Research on Numerical Direct Shear Test of Soil-Rock Mixture Based on Particle Flow Code Simulation

Soil-rock mixture(SRM) is a typical heterogeneous and discontinuous material, whose mechanical properties are influenced by soils, rocks and interfaces of two components. In order to analyze the influence of rocks and soils on SRM mechanical behaviors and deformation, irregular clumps are generated using particle flow theory and particle flow code(PFC2D) to describe rock in this study. The discrete element model of SRM for the direct shear test is built and laboratory direct shear test results are used in mesoscopic parameters calibrations. According to the definition of "clump" in PFC2D code, SRM samples of certain rock contents could be simulated and numerical direct shear tests with different rock contents and different inter-element bonding strengths between soil particles are performed.

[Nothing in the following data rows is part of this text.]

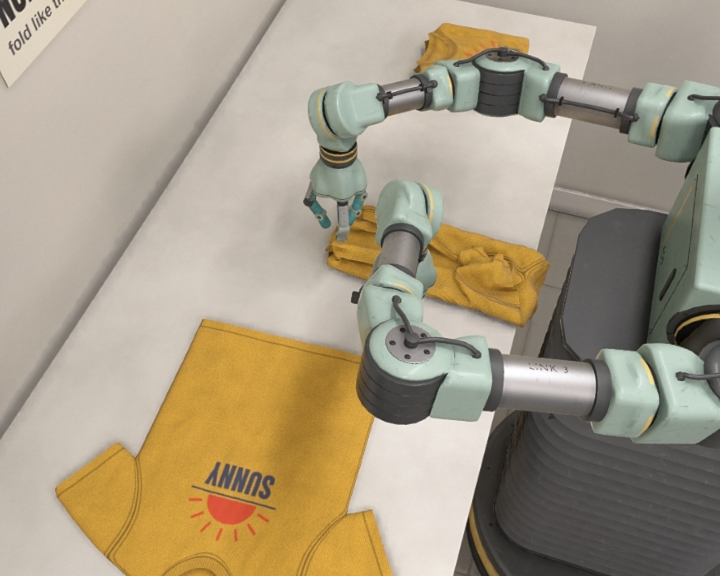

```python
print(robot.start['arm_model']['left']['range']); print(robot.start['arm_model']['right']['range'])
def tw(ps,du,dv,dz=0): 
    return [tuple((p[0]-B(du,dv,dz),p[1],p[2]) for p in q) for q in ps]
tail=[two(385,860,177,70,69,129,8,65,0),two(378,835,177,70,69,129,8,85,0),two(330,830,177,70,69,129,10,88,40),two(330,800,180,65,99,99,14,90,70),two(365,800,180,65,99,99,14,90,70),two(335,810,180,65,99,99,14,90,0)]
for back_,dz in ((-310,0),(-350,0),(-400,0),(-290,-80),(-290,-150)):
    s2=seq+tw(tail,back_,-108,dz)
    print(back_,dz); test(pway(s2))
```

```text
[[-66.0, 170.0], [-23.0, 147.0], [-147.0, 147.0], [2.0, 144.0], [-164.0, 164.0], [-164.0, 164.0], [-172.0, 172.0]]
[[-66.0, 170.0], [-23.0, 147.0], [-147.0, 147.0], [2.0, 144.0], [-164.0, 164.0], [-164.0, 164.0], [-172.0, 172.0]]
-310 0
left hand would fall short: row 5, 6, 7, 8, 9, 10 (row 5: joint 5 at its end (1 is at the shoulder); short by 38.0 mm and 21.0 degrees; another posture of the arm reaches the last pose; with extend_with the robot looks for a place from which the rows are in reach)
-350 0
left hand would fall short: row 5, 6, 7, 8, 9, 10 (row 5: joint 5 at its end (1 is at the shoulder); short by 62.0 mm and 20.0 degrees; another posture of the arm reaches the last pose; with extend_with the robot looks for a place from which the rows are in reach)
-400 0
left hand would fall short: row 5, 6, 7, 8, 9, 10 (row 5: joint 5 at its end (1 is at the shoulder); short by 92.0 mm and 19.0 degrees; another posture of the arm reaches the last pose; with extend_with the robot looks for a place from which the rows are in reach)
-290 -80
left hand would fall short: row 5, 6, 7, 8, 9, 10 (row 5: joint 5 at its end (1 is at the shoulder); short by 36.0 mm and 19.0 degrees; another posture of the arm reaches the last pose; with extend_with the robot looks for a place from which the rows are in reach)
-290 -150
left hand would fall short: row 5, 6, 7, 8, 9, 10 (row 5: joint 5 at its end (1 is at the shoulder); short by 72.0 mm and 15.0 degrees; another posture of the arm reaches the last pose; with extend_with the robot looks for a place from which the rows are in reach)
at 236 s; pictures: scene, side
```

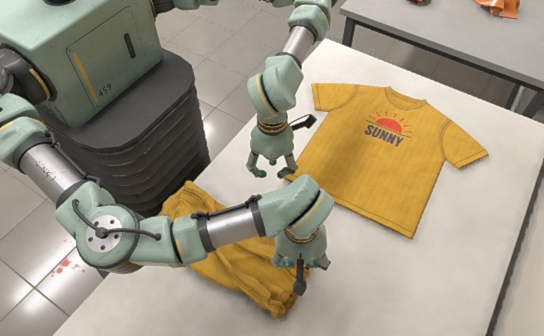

The results show that the simulated shear strengths and strength parameters are in accordance with actual laboratory test results, which prove the reliability of the random rock block generation model and meso-parameters. The shear strength increases with rock block content increasing while the shear displacement at the peak shear stress decreases. Under the higher rock content the cohesion increases to the peak value and then sags. The cohesion starts to rise again when rocks become the structural skeleton of SRM samples. The shear dilatancy occurs due to the uneven shear plane and dilatancy deformation becomes much larger in the higher rock content in SRM samples. As the inter-element bonding strength increasing, the peak shear stress and corresponding shear displacement keep increasing. The stress volatility and shear dilatancy are more apparent in SRM samples with a higher inter-element bonding strength. © 2021, The Editorial Board of Journal of Basic Science and Engineering. All right reserved.